Bobby Zarem even did the heavy lifting for Arnold Schwarzenegger
He was known as Superflack – the most influential publicist in the world – whose galaxy of superstars made him one as well.
OBITUARY
Robert Myron Zarem Publicist. Born Savannah, Georgia, September 30, 1936; died Savannah, September 26, aged 84.
Bobby Zarem saw the same psychologist twice a week for 33 years, “but not as long as Woody”, he would say of his friend, filmmaker Woody Allen. He put his neurosis down to problems stemming from his obsession with meeting stars.
As a child he would walk his hometown streets “pretending it was Beverly Hills and imagining that a star lived in each house: Betty Grable. Lana Turner. Rita Hayworth. Gene Tierney.”
He would write to theatres where stars were performing seeking their autographs.
By 1947, Tallulah Bankhead was one of the most famous women in the world, as much for her dissolute lifestyle as her work on stage and in films. She had recently starred in Alfred Hitchcock’s acclaimed Lifeboat and was in town performing in Noel Coward’s Private Lives and staying at the Savannah Hotel.
Zarem and a friend skipped Sunday school, determined to get Bankhead’s autograph. They climbed the stairs to the eighth floor – avoiding the lift driver – and knocked on Bankhead’s door.

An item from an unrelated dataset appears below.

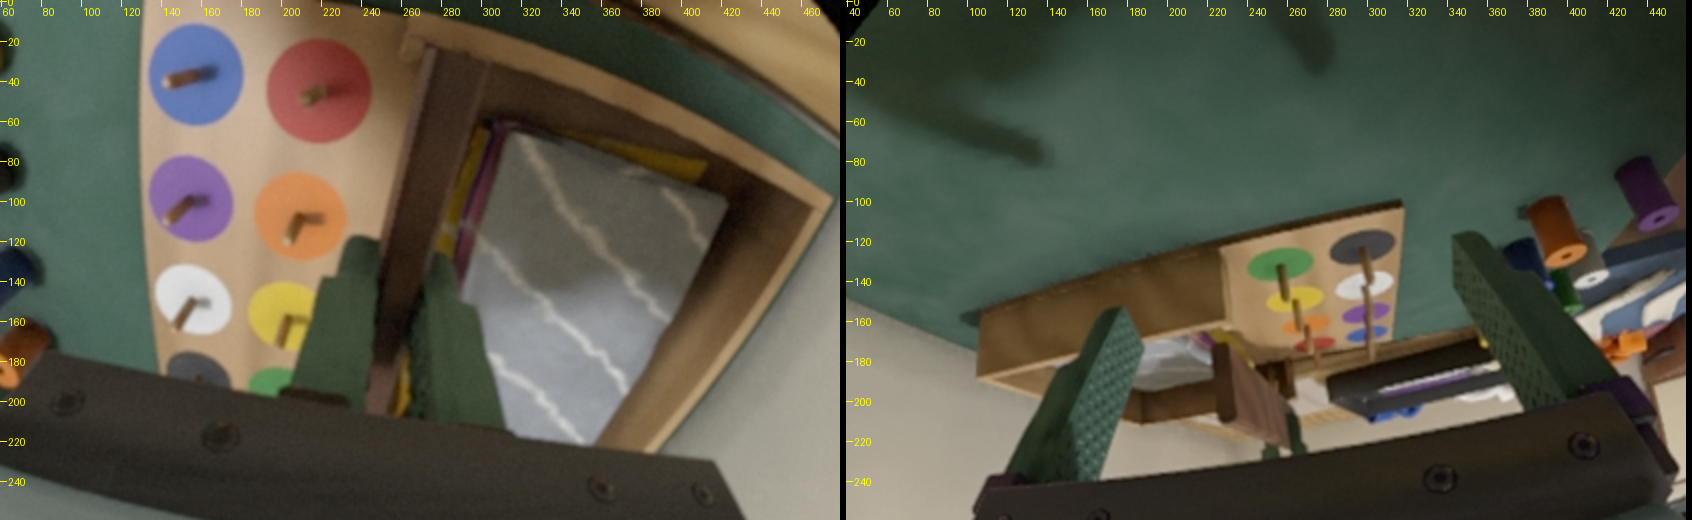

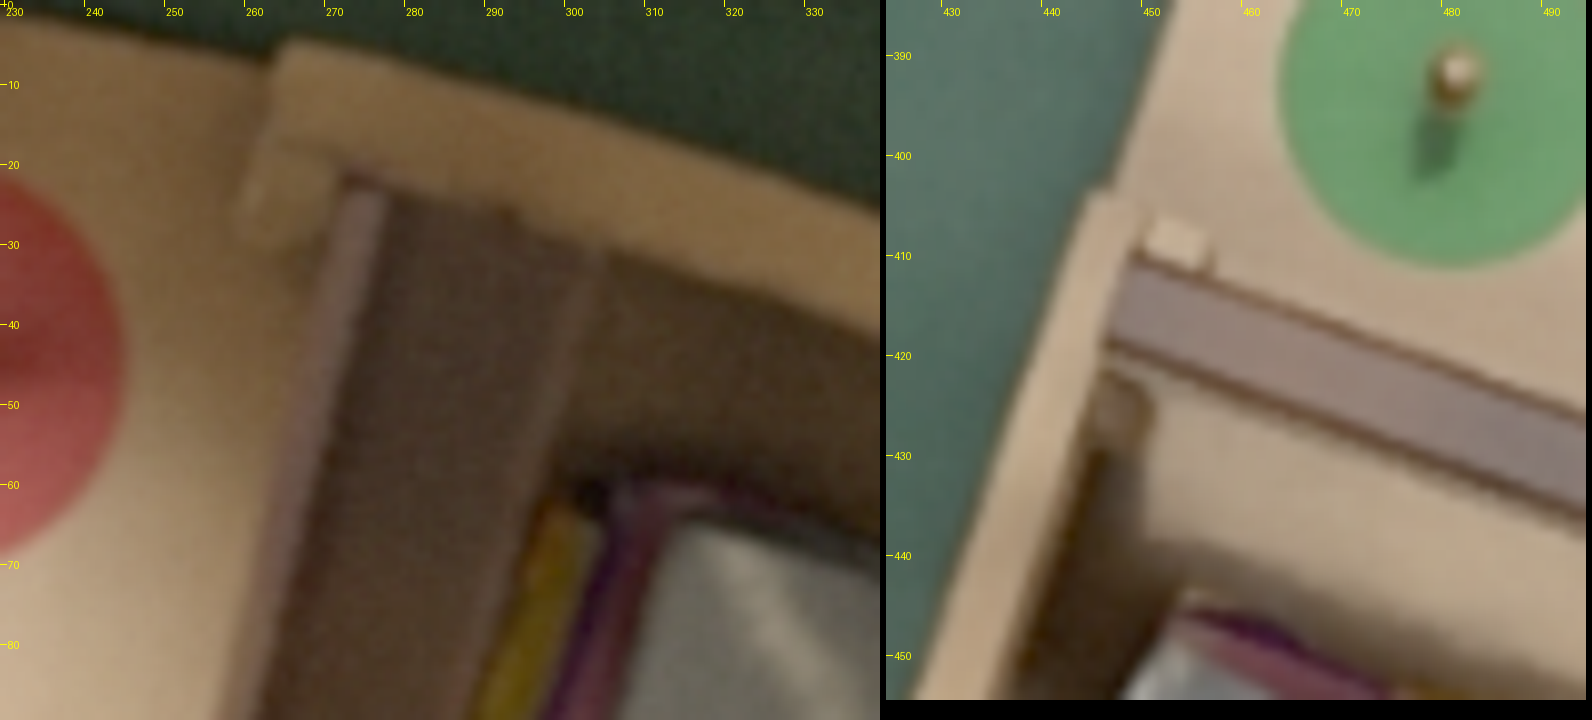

“Who is it?’’ she asked sternly from behind the closed door. The boys told her. “Go away. I don’t sign autographs.’’ They waited until a maid turned up with room service and sneaked in behind her. Bankhead threw a newspaper at them and screamed “get out of here you motherf..kers!”

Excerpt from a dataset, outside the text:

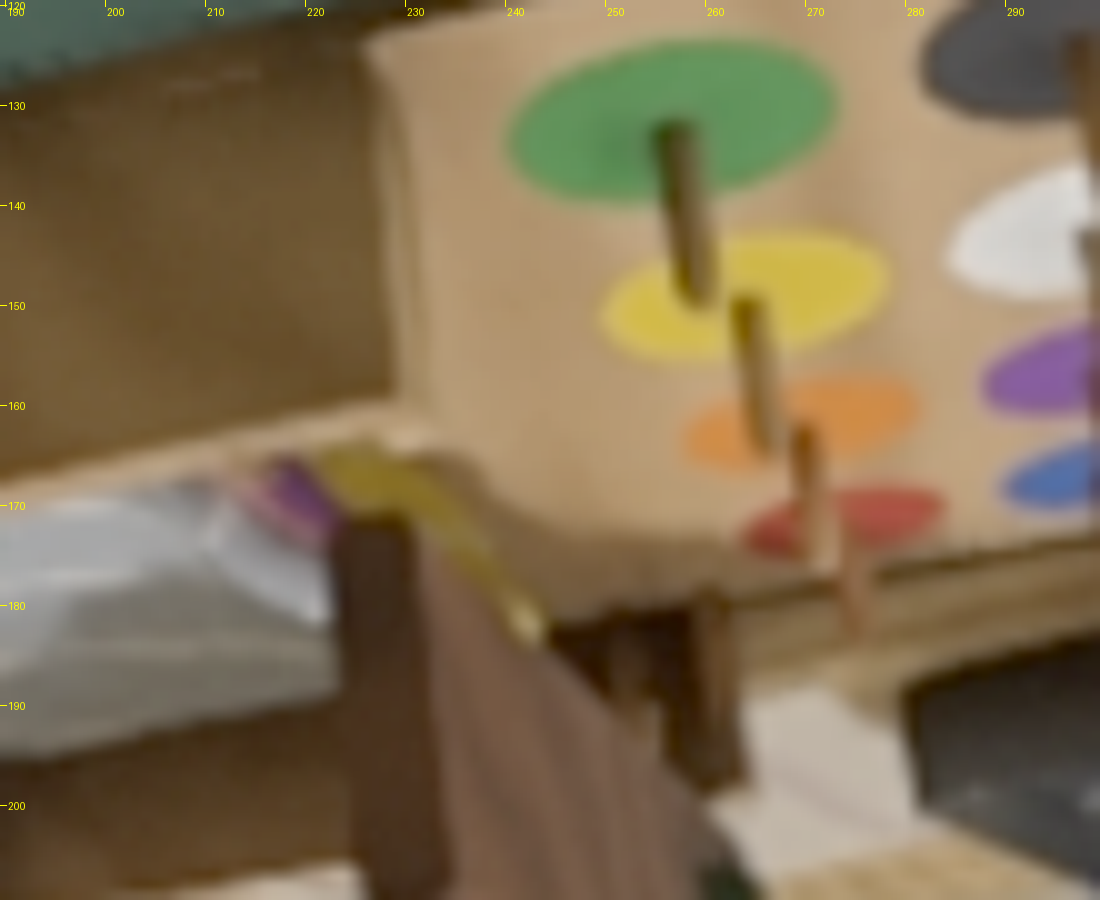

As a boy Zarem knew Johnny Mercer (whose song Moon River was inspired by the waterways of Savannah) and CNN founder Ted Turner.
Zarem first went to New York with his father, a shoe wholesaler, and mother, who played piano and loved the theatre, which they would combine with business trips. He was bright and studied political science at Yale, where a lecturer was William F. Buckley, soon to become America’s legendary conservative commentator. He said he challenged everything Buckley said, but that Buckley marked him highly. Later they became friends.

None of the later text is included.